Las imágenes hablan por sí solas y nos confrontan con una reflexión de calado que resuena hoy con fuerza perturbadora sobre la conciencia mundial y europea, ahora que una nueva barbarie, perpetrada esta vez por el nacionalismo panruso de Putin (en nada diferente al del nazismo germano de los años treinta y cuarenta del siglo pasado) bombardea de nuevo a la población civil, por mucho que en esta ocasión no haya causa noble alguna que argumentar. El cine de Loznitsa vuelve a colocar en el centro del debate urgentes cuestiones morales que interpelan tanto a la memoria histórica más incómoda, como a nuestro propio presente.
Carlos F. Heredero
En un momento de Sobre la historia natural de la destrucción, W. G. Sebald escribe sobre los bombardeos aliados en las ciudades alemanas: “Un pueblo que había asesinado y maltratado a muerte a millones de seres humanos no podía exigir a las potencias ganadoras nada que tuviera que ver con la lógica militar que dictó la destrucción de las ciudades alemanas”. El silencio del pueblo alemán ante las ruinas de sus ciudades es, en términos bélicos, el silencio del vencido. El escritor austríaco W. G. Sebald quiso luchar contra este silencio y publicó en 1999 un ensayo terrible para luchar contra la desmemoria y recordar que los vencedores también masacraron a civiles alemanes, que la excusa de salvar a Europa del nazismo estuvo plagada de destrucción y de injusticia. Sin citar la obra de Sebald, más allá de su título como referencia, Sergei Loznitsa enlaza con sus ideas para mostrarnos en imágenes de archivo cómo se desarrolló esta historia de destrucción.
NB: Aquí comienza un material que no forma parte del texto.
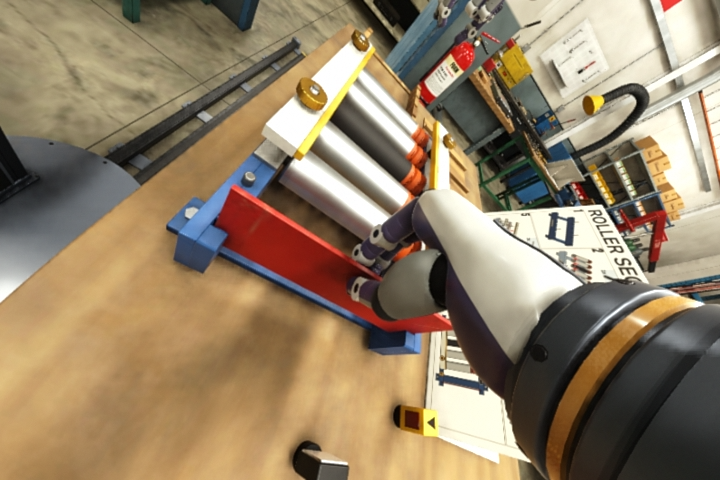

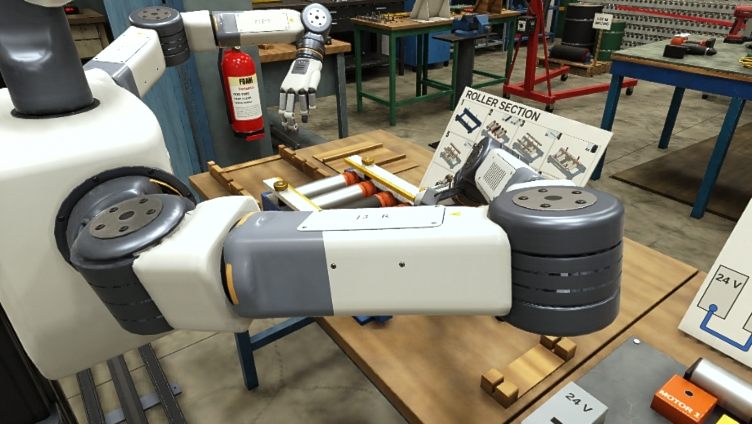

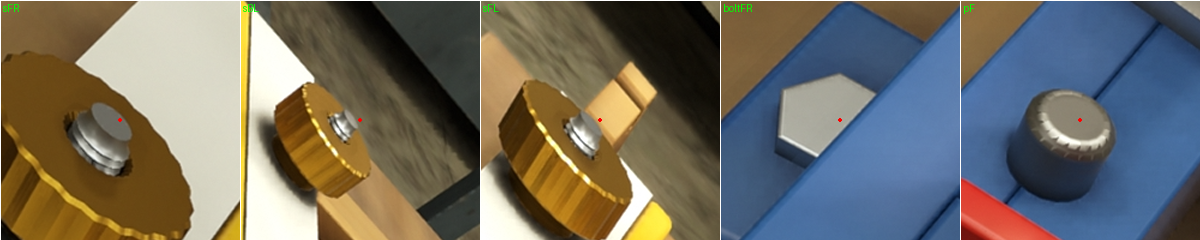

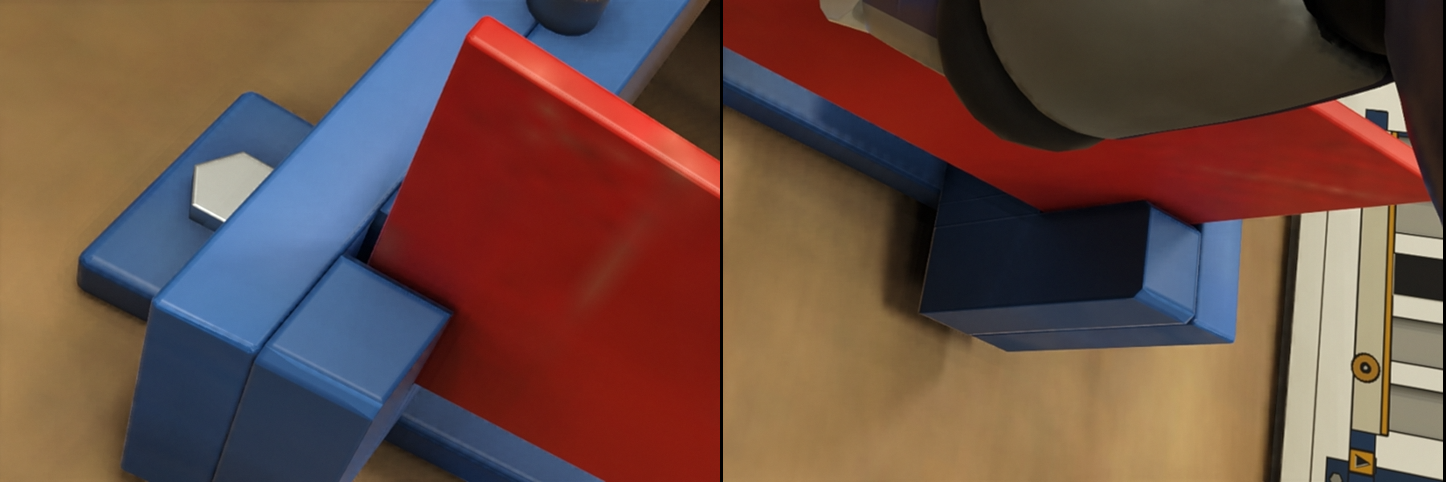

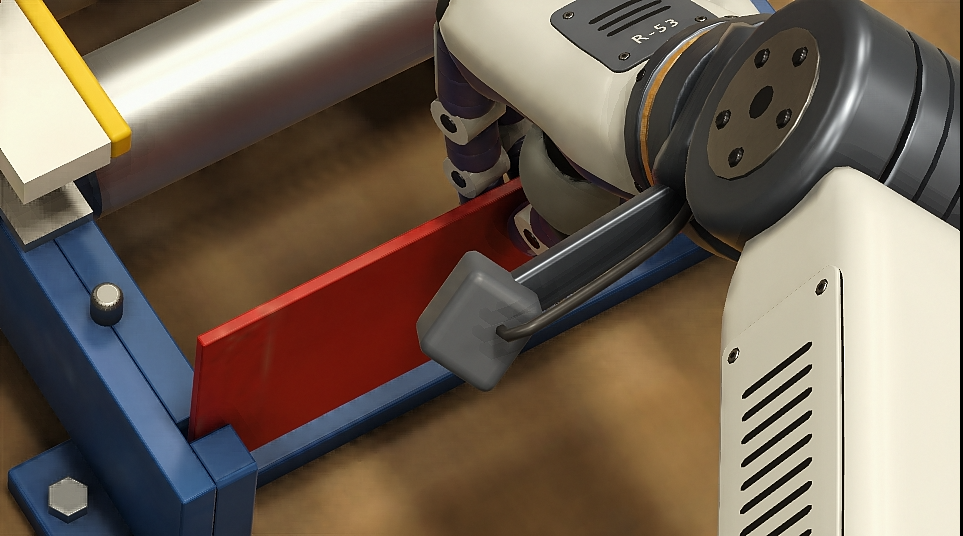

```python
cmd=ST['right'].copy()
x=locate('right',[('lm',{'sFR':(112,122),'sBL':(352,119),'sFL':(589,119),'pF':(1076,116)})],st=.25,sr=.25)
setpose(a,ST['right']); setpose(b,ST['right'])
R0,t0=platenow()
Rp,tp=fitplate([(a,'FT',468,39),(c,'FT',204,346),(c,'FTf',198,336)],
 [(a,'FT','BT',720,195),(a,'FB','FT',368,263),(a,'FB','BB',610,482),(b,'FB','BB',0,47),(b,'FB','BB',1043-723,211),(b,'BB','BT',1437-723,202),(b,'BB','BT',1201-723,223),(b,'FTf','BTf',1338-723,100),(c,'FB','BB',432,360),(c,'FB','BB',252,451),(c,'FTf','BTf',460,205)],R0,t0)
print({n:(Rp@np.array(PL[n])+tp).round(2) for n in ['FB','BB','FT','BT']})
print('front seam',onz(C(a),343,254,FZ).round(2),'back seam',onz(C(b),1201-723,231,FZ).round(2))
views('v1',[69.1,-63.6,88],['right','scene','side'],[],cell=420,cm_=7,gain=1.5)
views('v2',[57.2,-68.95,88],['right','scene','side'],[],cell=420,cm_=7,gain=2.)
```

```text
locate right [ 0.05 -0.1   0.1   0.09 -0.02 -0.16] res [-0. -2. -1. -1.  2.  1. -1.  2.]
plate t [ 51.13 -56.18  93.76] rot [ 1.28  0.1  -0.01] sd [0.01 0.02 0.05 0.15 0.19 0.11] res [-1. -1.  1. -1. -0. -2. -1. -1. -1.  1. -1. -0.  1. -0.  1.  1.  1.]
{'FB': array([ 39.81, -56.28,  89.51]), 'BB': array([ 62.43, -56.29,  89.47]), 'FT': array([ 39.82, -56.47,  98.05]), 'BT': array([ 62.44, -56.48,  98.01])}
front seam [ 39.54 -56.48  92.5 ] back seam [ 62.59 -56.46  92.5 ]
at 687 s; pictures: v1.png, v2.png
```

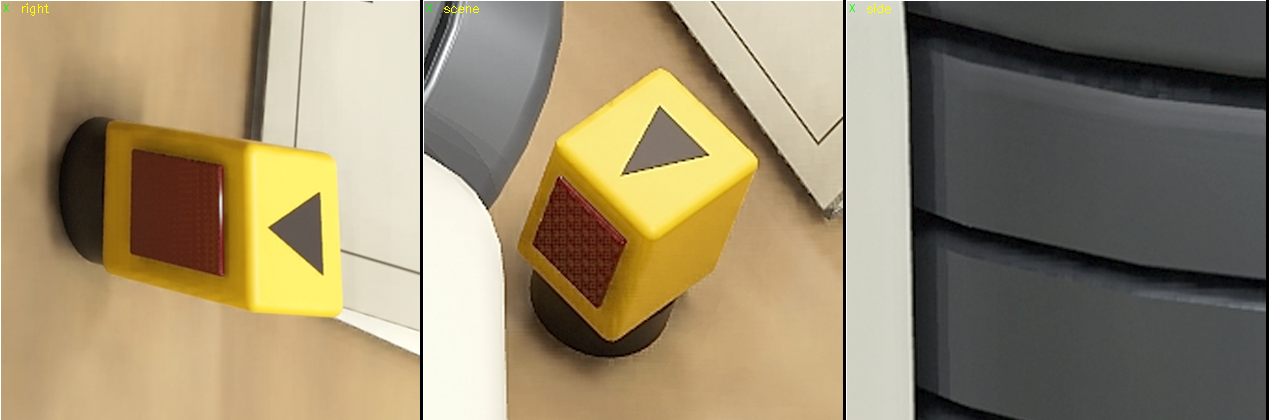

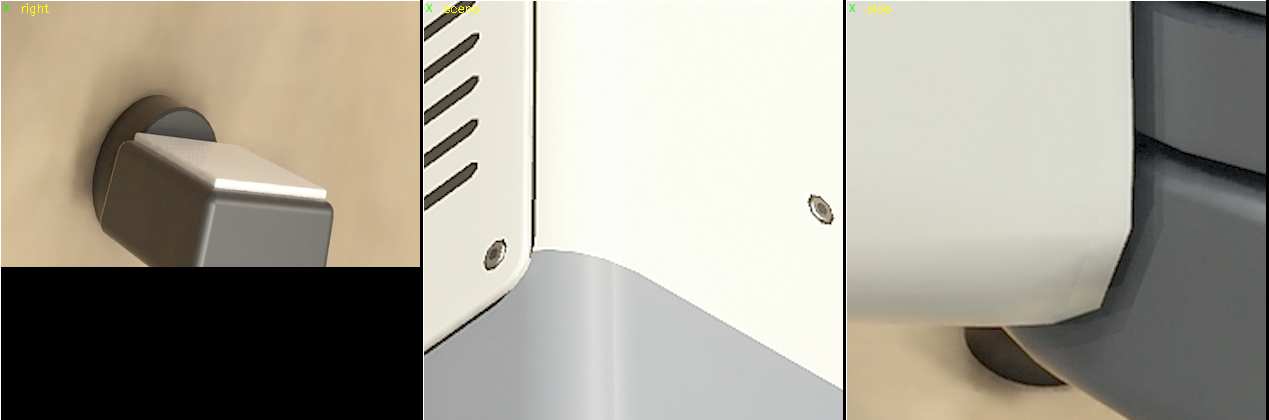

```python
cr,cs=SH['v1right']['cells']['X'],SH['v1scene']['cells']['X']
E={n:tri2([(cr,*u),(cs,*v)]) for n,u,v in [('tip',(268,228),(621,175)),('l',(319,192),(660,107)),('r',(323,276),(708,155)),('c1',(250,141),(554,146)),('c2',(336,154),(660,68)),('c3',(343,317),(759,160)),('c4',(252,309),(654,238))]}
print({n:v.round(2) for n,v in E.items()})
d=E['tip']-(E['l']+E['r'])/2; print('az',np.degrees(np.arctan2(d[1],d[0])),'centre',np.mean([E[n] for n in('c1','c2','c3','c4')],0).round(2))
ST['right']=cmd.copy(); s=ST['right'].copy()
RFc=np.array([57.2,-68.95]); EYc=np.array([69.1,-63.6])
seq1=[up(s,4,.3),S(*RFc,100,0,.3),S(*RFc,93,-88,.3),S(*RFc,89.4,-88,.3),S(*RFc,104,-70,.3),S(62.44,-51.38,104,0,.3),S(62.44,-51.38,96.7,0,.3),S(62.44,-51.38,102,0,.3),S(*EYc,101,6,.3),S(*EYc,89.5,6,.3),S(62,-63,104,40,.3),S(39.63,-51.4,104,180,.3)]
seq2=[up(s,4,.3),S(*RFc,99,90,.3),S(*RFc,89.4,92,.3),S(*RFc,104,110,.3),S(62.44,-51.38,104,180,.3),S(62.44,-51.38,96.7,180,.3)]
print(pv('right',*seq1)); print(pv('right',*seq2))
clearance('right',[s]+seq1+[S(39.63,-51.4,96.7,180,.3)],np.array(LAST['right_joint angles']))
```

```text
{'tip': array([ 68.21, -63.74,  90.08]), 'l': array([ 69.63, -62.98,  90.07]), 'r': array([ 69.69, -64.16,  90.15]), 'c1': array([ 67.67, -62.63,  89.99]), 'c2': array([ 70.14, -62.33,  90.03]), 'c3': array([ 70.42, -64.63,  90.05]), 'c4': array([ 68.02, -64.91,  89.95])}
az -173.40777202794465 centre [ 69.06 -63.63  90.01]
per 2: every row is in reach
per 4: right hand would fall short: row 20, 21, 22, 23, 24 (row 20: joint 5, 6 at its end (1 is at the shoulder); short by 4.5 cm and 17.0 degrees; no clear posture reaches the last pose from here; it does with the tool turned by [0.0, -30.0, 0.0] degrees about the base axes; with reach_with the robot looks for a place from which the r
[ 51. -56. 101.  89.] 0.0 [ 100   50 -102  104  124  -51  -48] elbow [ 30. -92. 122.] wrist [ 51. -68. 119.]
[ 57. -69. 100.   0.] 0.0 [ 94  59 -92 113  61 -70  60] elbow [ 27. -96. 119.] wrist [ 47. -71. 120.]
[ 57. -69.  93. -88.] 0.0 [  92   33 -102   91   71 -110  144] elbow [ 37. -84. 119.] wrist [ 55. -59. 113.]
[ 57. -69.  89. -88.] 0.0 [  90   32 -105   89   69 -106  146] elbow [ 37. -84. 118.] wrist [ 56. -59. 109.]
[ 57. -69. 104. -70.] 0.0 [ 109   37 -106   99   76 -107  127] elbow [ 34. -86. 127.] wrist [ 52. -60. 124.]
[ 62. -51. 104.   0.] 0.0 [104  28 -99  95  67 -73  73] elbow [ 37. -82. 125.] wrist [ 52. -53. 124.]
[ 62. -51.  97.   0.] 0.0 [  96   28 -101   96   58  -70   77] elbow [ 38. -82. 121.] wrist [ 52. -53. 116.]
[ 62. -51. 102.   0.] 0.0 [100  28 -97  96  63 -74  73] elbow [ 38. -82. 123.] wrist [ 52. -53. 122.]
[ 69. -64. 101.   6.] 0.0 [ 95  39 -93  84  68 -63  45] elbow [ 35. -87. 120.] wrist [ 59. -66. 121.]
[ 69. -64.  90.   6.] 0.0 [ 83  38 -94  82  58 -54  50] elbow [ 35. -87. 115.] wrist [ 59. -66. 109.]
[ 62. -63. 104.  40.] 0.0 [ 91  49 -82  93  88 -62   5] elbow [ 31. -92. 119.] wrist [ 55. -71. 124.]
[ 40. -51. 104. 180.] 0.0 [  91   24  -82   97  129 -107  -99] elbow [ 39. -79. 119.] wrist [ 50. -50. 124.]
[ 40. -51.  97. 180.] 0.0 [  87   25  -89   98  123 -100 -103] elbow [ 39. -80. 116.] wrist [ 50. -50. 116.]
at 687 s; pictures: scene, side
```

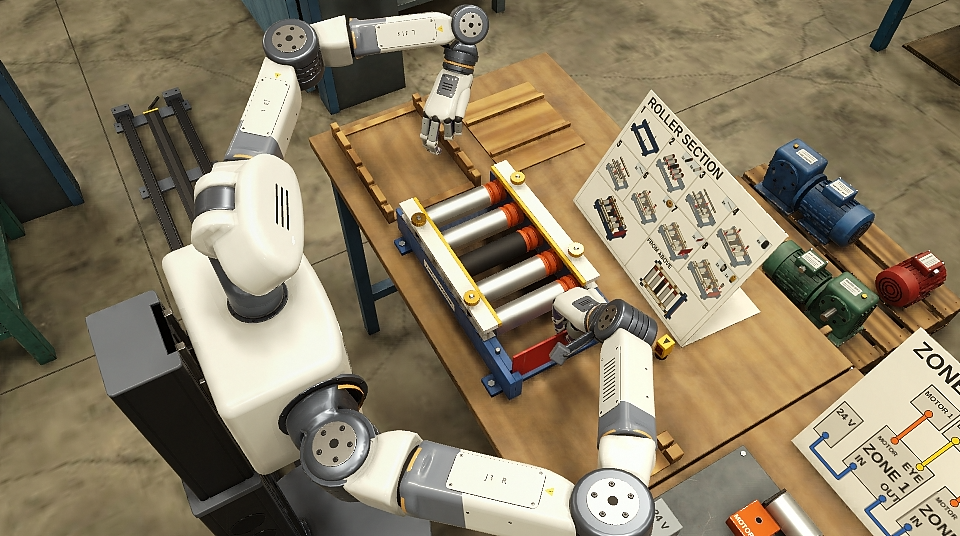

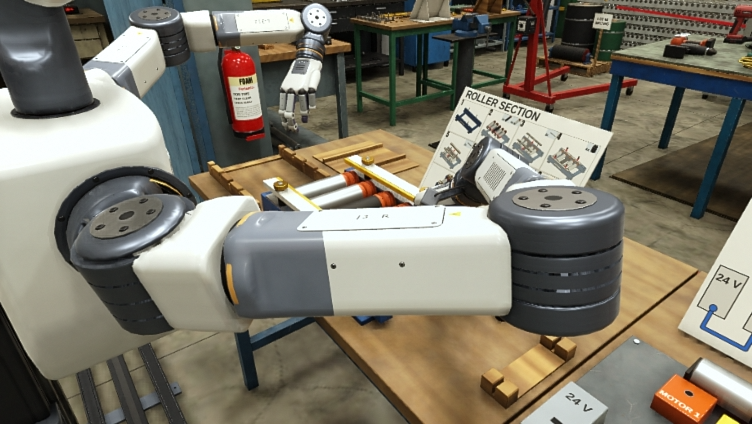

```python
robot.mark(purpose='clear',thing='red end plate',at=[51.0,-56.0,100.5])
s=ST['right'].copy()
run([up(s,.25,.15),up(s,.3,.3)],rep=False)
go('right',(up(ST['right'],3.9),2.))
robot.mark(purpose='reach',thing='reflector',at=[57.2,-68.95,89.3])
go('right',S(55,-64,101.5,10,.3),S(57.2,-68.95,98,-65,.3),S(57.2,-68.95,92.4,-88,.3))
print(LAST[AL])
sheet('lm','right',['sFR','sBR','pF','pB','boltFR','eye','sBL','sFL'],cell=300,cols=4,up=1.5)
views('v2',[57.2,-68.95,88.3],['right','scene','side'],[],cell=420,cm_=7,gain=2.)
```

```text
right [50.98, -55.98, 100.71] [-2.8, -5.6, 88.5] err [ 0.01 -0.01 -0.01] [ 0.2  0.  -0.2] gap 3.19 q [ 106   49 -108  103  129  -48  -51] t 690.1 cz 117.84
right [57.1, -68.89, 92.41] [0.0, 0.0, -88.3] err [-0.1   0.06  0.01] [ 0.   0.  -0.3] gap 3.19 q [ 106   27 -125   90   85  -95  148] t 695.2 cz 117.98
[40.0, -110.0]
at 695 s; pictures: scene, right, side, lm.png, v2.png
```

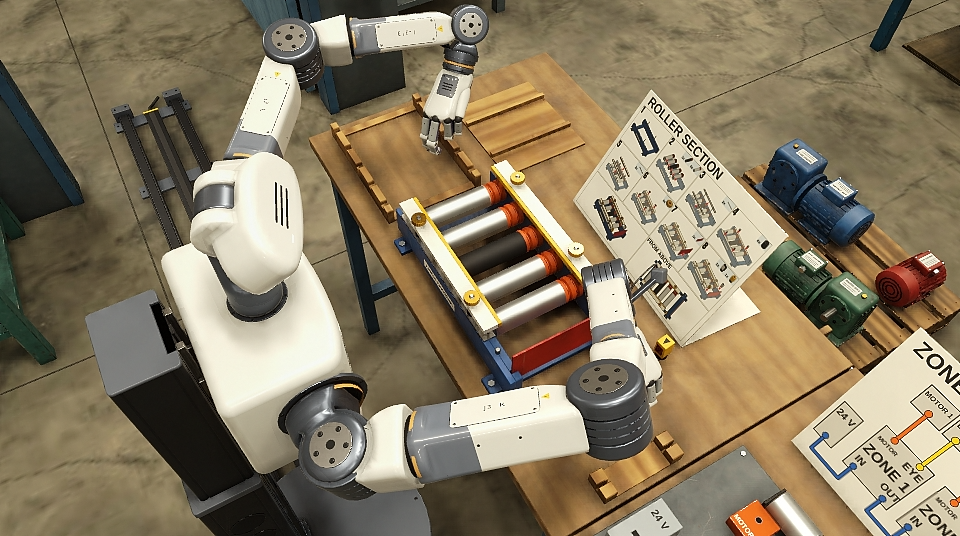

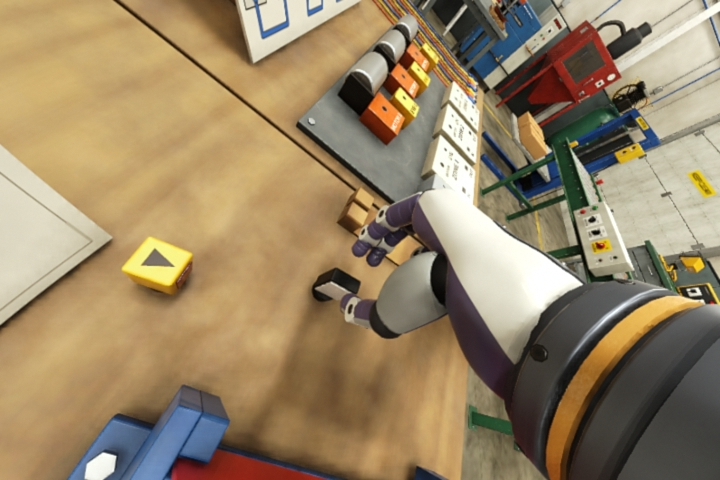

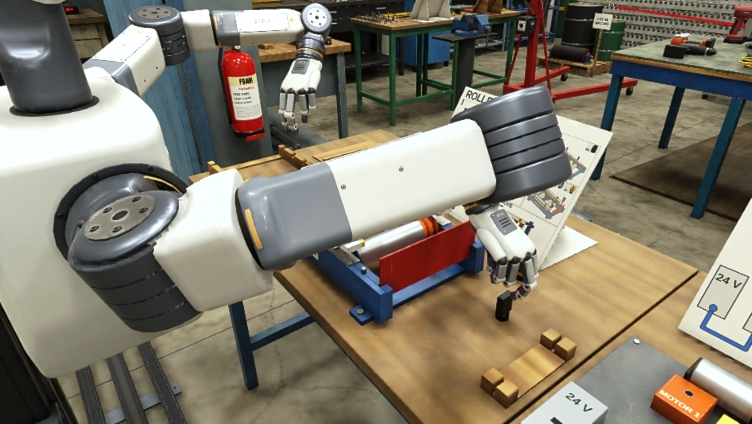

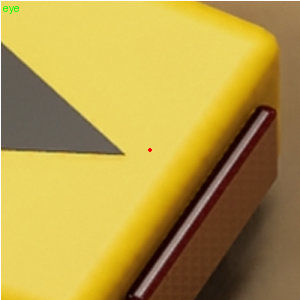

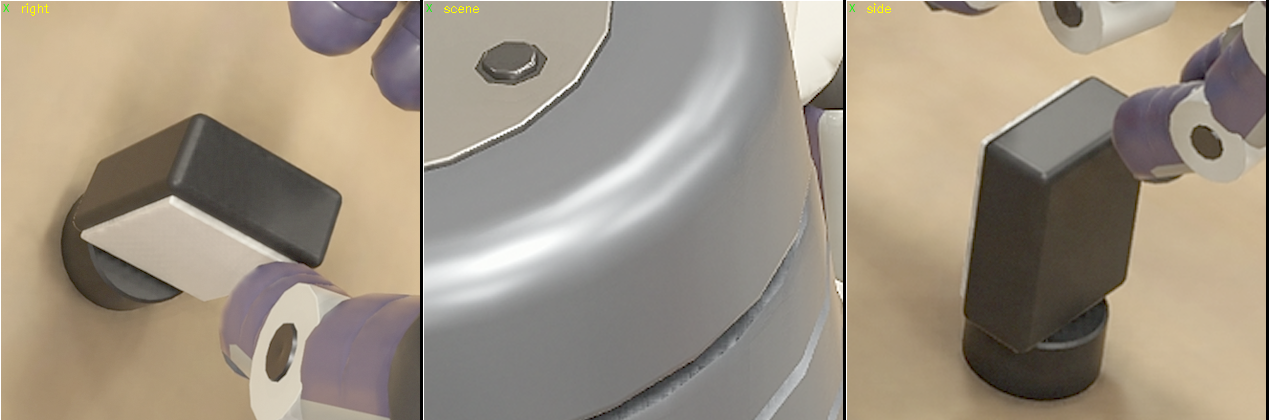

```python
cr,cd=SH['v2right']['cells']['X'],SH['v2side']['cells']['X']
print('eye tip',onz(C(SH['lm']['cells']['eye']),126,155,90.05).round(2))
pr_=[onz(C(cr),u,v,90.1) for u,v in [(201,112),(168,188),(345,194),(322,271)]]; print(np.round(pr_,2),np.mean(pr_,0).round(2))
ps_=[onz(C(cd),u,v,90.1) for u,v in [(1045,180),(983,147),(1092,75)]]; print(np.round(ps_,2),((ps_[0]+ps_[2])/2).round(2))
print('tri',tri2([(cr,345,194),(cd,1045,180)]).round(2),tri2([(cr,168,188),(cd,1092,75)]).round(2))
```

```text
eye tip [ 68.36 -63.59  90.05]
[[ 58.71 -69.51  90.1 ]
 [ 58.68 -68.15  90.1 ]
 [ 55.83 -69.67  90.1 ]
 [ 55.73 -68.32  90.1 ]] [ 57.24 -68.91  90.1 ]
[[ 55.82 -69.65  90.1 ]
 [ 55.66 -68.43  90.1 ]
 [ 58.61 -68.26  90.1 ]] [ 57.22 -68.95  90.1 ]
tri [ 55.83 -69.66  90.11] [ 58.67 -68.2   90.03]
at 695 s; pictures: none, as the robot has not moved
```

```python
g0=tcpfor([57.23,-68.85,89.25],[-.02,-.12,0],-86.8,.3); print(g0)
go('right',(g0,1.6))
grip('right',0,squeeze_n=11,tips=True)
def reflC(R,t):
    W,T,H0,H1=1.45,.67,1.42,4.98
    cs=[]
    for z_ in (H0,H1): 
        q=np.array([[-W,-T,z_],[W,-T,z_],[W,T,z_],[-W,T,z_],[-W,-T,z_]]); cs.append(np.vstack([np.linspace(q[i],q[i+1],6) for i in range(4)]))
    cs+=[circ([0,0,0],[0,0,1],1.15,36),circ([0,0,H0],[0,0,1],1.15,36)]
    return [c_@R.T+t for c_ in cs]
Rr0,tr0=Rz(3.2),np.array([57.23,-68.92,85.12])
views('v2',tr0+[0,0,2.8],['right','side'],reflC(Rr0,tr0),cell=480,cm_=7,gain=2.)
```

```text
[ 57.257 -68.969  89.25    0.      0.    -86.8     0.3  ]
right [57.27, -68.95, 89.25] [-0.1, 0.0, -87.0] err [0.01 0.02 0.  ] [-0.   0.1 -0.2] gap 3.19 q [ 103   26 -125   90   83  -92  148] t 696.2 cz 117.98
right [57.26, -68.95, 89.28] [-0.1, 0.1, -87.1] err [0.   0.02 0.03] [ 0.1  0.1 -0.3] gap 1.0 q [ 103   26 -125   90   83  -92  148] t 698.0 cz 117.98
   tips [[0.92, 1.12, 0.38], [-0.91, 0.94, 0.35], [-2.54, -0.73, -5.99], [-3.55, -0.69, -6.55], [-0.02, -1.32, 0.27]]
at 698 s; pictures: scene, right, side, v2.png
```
La película empieza con imágenes del pueblo alemán comprando y paseando por el berlinés ‘Unter den Linden’. Como si fueran imágenes de un tiempo de inconsciencia antes de la destrucción. Más tarde vemos las almas que fabrican balas, metralletas y bombas de bombardeo. El general Montgomery se reúne con los fabricantes de armas e indica que están fabricando el armamento más potente del mundo. Winston Churchill pronuncia un discurso a la nación recordando que empezarán a destruir las fábricas alemanas de armamento y que la población civil debe abandonar sus casas porque podrían ser víctimas de unos bombardeos que durarán hasta la victoria aliada. Una voz acabados los discursos empiezan a estallar las bombas y el paisaje alemán se transforma. Dresde, Colonia o Rostock ya no volverán a ser las mismas. La población huye con sus enseres, los bomberos apagan el fuego y sacan algún cadáver de las ruinas, las autoridades nazis pasean por el lugar. Alemania aparece como un paisaje infernal, como un pueblo devastado. Sergei Loznitsa, cineasta de origen ucraniano, no nos habla de las bombas rusas que han caído sobre Járkov o Mariúpol. Al resucitar las imágenes del pasado nos recuerda, como hizo en su momento W. G. Sebald, que la historia humana de la destrucción se repite, que los discursos son siempre los mismos y que las víctimas inocentes siempre acaban huyendo o falleciendo.